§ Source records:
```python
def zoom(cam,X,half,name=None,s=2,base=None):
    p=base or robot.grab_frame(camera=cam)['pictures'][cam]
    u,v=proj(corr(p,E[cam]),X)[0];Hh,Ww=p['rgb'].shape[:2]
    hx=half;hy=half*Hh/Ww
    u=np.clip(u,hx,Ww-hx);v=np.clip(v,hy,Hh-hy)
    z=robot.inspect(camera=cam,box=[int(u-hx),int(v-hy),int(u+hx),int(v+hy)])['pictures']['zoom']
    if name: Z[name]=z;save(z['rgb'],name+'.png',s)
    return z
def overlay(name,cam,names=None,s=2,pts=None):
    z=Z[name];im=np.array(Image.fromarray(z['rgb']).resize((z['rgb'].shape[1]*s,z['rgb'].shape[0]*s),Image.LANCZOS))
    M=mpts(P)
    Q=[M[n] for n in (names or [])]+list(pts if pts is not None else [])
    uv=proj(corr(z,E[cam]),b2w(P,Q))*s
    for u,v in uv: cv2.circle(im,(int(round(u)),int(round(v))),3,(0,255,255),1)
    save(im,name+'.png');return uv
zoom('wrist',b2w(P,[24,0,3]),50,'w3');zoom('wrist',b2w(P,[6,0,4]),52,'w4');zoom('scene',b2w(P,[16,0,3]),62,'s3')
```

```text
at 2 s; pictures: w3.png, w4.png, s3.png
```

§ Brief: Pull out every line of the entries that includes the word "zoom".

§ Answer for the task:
def zoom(cam,X,half,name=None,s=2,base=None):
    z=robot.inspect(camera=cam,box=[int(u-hx),int(v-hy),int(u+hx),int(v+hy)])['pictures']['zoom']
zoom('wrist',b2w(P,[24,0,3]),50,'w3');zoom('wrist',b2w(P,[6,0,4]),52,'w4');zoom('scene',b2w(P,[16,0,3]),62,'s3')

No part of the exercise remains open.